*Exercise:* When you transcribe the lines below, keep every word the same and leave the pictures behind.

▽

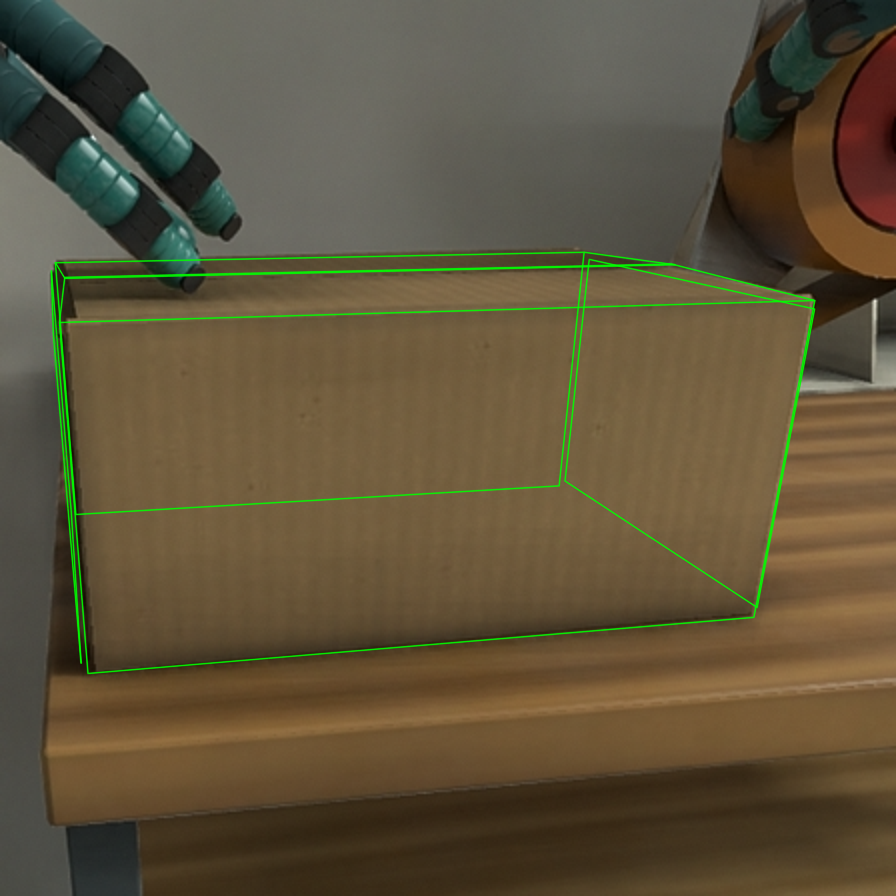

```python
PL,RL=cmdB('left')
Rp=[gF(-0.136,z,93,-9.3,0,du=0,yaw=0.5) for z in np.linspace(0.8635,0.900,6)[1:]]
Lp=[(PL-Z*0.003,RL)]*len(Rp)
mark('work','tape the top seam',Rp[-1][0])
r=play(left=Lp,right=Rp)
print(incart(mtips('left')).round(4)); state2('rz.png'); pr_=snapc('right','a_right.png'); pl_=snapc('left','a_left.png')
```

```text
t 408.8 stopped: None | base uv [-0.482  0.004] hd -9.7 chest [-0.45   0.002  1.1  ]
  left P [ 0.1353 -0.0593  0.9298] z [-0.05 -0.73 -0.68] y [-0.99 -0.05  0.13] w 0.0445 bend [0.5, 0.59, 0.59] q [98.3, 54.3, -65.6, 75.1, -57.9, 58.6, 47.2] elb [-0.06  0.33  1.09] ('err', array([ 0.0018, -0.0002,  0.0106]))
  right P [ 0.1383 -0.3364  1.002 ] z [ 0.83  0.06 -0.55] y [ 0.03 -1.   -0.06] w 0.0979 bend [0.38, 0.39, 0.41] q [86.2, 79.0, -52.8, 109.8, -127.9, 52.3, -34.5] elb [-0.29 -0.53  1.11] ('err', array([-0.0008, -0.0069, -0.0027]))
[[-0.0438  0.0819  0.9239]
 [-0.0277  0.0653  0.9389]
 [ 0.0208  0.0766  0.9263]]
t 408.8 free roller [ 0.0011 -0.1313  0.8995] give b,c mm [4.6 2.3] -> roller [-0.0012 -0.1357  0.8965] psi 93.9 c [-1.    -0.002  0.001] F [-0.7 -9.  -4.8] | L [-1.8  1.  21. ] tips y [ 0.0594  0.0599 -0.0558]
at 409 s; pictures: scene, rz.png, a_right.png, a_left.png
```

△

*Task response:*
```python
PL,RL=cmdB('left')
Rp=[gF(-0.136,z,93,-9.3,0,du=0,yaw=0.5) for z in np.linspace(0.8635,0.900,6)[1:]]
Lp=[(PL-Z*0.003,RL)]*len(Rp)
mark('work','tape the top seam',Rp[-1][0])
r=play(left=Lp,right=Rp)
print(incart(mtips('left')).round(4)); state2('rz.png'); pr_=snapc('right','a_right.png'); pl_=snapc('left','a_left.png')
```

```text
t 408.8 stopped: None | base uv [-0.482  0.004] hd -9.7 chest [-0.45   0.002  1.1  ]
  left P [ 0.1353 -0.0593  0.9298] z [-0.05 -0.73 -0.68] y [-0.99 -0.05  0.13] w 0.0445 bend [0.5, 0.59, 0.59] q [98.3, 54.3, -65.6, 75.1, -57.9, 58.6, 47.2] elb [-0.06  0.33  1.09] ('err', array([ 0.0018, -0.0002,  0.0106]))
  right P [ 0.1383 -0.3364  1.002 ] z [ 0.83  0.06 -0.55] y [ 0.03 -1.   -0.06] w 0.0979 bend [0.38, 0.39, 0.41] q [86.2, 79.0, -52.8, 109.8, -127.9, 52.3, -34.5] elb [-0.29 -0.53  1.11] ('err', array([-0.0008, -0.0069, -0.0027]))
[[-0.0438  0.0819  0.9239]
 [-0.0277  0.0653  0.9389]
 [ 0.0208  0.0766  0.9263]]
t 408.8 free roller [ 0.0011 -0.1313  0.8995] give b,c mm [4.6 2.3] -> roller [-0.0012 -0.1357  0.8965] psi 93.9 c [-1.    -0.002  0.001] F [-0.7 -9.  -4.8] | L [-1.8  1.  21. ] tips y [ 0.0594  0.0599 -0.0558]
at 409 s; pictures: scene, rz.png, a_right.png, a_left.png
```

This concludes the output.